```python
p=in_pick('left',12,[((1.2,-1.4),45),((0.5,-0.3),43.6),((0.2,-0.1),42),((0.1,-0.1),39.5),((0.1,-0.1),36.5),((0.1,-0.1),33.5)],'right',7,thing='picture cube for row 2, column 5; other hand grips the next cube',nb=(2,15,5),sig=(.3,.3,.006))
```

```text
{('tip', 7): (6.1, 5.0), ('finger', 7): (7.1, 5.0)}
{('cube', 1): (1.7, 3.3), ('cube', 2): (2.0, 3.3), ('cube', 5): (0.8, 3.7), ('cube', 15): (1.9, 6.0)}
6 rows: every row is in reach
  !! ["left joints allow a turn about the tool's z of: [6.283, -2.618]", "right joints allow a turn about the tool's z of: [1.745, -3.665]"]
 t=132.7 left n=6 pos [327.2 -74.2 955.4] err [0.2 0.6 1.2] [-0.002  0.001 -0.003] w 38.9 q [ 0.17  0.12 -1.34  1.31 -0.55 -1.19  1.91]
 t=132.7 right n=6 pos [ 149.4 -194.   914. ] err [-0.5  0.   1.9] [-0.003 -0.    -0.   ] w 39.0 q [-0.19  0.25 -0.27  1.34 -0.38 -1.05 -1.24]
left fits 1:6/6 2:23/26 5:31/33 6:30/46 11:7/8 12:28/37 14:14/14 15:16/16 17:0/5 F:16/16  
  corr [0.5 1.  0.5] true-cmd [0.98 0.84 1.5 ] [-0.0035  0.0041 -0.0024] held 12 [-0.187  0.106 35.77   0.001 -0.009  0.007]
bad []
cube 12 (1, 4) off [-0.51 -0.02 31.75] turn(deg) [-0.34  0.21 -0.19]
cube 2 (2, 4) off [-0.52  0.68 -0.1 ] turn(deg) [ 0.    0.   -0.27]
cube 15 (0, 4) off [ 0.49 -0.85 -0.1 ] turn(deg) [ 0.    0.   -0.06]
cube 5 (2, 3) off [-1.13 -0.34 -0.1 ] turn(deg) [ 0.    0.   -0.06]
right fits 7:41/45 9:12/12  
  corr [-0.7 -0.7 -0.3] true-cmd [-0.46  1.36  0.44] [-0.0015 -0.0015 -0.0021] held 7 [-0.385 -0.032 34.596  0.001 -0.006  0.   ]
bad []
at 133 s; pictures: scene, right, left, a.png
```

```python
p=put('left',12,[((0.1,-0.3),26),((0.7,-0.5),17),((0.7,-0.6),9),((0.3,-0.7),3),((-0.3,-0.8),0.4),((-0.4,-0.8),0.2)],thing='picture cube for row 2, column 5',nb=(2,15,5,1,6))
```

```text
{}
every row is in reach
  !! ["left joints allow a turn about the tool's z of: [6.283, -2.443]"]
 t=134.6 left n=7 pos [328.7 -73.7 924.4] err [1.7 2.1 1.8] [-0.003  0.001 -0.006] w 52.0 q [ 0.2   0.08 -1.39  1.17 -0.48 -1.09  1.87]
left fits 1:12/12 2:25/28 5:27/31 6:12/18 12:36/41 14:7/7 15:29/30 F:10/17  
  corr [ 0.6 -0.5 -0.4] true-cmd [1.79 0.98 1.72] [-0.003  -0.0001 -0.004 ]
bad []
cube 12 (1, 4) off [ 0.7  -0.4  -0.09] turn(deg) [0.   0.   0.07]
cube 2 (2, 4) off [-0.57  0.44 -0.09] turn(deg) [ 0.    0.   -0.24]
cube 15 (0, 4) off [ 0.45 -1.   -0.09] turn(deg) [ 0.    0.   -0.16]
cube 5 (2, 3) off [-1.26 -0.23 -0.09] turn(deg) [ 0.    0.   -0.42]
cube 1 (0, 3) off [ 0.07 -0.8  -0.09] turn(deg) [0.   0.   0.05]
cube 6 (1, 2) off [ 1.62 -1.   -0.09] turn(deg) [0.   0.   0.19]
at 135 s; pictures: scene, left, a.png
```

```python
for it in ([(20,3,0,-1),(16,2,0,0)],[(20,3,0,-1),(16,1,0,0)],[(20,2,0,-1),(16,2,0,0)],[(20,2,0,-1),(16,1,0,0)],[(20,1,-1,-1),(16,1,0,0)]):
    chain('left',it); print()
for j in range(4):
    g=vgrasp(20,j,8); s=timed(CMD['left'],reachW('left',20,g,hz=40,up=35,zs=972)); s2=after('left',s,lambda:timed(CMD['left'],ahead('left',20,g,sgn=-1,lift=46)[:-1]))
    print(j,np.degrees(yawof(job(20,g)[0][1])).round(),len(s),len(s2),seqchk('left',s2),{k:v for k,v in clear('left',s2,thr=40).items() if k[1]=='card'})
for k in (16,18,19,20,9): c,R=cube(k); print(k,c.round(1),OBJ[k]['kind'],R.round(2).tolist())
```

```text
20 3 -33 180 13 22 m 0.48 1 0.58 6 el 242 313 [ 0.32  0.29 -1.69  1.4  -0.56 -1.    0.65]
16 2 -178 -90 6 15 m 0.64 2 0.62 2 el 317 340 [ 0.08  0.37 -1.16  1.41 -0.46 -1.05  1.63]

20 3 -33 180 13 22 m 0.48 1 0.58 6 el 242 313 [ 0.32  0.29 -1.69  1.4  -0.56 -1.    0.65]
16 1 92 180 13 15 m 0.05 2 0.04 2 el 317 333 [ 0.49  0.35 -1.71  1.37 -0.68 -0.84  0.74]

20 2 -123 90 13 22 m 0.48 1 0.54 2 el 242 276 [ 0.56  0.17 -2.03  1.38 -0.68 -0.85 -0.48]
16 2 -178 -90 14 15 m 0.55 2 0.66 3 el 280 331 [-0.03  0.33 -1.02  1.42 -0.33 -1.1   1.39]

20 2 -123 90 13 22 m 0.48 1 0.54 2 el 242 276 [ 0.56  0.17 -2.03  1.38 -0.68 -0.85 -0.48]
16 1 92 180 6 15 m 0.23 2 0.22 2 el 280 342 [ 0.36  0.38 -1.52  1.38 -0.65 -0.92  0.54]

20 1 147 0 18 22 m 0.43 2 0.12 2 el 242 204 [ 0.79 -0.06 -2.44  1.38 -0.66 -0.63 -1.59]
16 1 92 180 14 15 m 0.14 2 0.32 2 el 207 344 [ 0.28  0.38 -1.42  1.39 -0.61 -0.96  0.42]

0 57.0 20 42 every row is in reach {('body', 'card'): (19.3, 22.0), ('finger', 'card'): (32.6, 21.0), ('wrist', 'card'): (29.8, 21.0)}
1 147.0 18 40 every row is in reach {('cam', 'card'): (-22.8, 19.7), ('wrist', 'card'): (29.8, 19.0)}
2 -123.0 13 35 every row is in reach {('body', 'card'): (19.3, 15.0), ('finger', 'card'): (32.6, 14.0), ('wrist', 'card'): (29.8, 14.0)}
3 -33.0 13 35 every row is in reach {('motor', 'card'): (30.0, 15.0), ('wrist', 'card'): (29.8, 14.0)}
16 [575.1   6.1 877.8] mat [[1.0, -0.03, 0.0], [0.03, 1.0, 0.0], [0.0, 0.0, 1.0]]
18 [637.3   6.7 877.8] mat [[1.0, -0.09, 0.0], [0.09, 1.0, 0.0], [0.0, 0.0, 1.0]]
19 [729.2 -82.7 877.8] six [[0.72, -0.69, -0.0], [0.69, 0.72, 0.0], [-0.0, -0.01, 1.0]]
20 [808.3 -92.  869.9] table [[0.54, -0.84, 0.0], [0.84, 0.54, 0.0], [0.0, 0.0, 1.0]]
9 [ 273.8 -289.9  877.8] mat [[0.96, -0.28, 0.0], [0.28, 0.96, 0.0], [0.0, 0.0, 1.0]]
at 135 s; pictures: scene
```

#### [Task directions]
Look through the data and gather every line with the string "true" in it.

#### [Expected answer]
  corr [0.5 1.  0.5] true-cmd [0.98 0.84 1.5 ] [-0.0035  0.0041 -0.0024] held 12 [-0.187  0.106 35.77   0.001 -0.009  0.007]
  corr [-0.7 -0.7 -0.3] true-cmd [-0.46  1.36  0.44] [-0.0015 -0.0015 -0.0021] held 7 [-0.385 -0.032 34.596  0.001 -0.006  0.   ]
  corr [ 0.6 -0.5 -0.4] true-cmd [1.79 0.98 1.72] [-0.003  -0.0001 -0.004 ]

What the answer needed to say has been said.